Piezo1-mediated spontaneous activity of satellite glia impacts DRG development

Spontaneous activity of neural cells is a hallmark of the developing nervous system. It is widely accepted that chemical signals, like neurotransmitters, contribute to spontaneous activity in the nervous system. Here we reveal an additional mechanism of spontaneous activity that is mechanosensitive in the peripheral nervous system using intravital imaging of growing dorsal root ganglia (DRG) in zebrafish embryos. GCaMP6s imaging shows that developing DRG glia contain distinct spontaneous Ca2+ transients, classified into simultaneous, isolated and microdomains. Longitudinal analysis over days in development demonstrates that as DRG glia become more synchronized, isolated activity remains constant. Using a chemical screen, we identify that Ca2+ transients in DRG glia are dependent on mechanical properties, which we confirmed using an experimental application of mechanical force.

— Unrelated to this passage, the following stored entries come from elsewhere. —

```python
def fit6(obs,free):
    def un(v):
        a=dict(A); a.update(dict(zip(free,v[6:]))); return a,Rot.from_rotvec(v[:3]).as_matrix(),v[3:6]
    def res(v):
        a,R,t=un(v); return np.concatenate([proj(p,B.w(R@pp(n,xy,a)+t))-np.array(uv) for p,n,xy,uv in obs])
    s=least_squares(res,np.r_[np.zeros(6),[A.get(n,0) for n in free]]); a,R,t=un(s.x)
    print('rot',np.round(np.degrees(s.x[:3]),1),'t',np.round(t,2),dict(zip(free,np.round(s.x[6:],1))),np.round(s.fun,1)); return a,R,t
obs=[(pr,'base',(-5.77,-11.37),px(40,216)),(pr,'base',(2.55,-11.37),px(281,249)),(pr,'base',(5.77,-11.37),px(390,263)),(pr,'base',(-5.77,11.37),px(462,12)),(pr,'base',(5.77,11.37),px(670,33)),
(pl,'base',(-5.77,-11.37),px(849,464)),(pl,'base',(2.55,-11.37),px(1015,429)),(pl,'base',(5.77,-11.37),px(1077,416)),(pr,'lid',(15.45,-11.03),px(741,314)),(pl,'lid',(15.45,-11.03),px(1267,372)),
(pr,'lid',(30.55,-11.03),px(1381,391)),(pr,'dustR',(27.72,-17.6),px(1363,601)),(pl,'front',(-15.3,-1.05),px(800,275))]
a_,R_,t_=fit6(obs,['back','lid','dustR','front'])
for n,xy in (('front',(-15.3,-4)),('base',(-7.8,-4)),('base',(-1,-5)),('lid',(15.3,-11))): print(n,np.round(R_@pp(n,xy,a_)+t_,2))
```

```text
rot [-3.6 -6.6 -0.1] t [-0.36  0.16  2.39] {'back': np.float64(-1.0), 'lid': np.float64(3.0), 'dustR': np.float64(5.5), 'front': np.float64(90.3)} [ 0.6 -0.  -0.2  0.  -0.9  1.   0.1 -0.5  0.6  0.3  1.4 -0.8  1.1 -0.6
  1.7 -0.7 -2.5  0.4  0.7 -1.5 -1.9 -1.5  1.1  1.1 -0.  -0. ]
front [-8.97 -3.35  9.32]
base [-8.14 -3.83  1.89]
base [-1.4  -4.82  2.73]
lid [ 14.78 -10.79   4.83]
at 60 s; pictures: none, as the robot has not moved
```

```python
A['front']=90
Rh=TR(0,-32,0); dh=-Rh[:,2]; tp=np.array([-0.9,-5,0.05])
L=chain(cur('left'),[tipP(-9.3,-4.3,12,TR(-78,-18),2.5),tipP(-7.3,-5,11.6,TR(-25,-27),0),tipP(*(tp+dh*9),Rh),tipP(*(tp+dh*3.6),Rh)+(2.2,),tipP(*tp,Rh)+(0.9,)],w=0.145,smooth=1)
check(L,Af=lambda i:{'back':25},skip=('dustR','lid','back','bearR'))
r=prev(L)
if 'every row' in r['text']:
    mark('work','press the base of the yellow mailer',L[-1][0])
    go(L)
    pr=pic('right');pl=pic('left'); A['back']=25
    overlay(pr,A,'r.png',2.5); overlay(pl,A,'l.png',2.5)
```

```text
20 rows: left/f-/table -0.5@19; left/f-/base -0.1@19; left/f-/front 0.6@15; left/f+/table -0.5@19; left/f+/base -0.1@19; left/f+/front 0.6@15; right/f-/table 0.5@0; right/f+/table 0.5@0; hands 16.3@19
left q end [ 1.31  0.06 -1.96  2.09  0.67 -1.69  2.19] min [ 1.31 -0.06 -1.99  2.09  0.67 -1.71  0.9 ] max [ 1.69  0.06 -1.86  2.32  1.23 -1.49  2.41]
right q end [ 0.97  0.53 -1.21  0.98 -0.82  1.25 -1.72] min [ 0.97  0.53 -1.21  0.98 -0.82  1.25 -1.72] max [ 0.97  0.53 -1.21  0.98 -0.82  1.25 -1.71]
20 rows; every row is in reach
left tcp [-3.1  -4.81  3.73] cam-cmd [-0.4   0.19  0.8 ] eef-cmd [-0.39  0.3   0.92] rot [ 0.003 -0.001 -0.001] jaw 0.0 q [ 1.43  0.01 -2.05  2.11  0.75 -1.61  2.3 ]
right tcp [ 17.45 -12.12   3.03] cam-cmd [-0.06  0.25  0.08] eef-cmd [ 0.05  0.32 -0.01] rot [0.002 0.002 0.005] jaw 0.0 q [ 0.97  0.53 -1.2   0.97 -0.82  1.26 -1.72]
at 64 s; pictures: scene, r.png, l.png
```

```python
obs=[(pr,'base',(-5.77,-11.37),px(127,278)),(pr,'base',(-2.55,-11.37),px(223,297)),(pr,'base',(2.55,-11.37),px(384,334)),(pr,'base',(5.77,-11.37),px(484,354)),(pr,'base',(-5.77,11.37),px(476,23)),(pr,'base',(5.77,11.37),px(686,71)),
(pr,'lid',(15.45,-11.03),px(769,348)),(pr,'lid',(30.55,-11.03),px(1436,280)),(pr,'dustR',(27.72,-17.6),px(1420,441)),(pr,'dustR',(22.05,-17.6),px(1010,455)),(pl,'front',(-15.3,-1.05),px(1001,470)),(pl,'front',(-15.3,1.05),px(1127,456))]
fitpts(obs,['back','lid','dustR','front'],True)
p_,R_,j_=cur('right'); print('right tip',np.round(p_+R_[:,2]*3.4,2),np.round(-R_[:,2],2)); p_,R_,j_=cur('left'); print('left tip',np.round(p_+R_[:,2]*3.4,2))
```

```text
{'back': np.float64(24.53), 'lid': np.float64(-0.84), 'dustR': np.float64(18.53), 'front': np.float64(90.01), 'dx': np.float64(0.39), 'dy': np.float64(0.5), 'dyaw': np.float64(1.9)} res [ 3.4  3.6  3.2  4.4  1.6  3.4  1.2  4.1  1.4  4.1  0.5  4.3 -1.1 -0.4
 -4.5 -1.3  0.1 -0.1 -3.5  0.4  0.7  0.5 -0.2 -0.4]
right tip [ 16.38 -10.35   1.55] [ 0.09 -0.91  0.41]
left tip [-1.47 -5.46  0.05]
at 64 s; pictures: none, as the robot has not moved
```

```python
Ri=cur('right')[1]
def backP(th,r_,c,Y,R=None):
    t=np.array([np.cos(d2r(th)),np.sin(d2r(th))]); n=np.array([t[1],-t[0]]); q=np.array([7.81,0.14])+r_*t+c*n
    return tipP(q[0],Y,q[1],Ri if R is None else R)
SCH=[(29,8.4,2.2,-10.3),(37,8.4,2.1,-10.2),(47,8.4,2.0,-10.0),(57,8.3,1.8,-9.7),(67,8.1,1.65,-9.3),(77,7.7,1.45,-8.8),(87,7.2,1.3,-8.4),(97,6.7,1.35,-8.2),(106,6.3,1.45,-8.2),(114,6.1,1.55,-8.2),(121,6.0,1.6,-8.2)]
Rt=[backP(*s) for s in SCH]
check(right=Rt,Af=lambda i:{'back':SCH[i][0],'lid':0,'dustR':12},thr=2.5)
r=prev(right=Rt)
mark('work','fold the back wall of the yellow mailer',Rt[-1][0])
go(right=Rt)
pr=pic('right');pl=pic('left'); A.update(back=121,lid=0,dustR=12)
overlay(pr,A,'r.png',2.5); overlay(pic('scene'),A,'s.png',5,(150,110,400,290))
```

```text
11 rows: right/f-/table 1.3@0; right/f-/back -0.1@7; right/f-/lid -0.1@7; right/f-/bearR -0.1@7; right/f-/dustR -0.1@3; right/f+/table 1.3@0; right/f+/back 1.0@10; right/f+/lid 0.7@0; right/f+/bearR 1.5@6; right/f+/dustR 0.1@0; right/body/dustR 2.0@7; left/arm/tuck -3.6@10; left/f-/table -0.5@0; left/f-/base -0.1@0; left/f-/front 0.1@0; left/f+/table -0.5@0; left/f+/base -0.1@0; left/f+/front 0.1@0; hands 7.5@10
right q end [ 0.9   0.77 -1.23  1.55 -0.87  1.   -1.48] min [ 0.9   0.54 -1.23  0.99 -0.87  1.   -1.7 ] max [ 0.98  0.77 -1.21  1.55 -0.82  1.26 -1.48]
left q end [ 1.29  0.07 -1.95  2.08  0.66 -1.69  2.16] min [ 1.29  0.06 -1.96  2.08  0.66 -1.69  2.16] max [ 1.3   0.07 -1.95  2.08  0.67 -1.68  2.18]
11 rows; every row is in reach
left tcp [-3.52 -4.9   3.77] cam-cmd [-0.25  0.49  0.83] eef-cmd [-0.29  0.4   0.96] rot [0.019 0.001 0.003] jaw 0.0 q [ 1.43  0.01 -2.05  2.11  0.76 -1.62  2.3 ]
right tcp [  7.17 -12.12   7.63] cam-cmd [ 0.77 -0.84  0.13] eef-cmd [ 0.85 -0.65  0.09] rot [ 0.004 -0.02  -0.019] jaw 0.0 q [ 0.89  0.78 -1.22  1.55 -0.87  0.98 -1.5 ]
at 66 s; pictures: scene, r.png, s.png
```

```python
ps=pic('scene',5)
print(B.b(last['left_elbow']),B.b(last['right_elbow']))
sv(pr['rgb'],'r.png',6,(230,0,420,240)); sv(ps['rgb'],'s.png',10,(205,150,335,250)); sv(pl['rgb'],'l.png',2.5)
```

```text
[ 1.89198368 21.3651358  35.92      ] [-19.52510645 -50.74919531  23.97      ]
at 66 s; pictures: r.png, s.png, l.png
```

We find that isolated spontaneous activity of the glia during development is altered by manipulation of mechanosensitive protein Piezo1, which is expressed in the developing ganglia. In contrast, simultaneous activity of DRG glia is not Piezo1-mediated, thus demonstrating that distinct mechanisms mediate subtypes of spontaneous activity. Activating Piezo1 eventually impacts the cell abundance of DRG cells and behaviors that are driven by DRG neurons. Together, our results reveal mechanistically distinct subtypes of Ca2+ transients in satellite glia and introduce mechanobiology as a critical component of spontaneous activity in the developing peripheral nervous system. ### Competing Interest Statement The authors have declared no competing interest.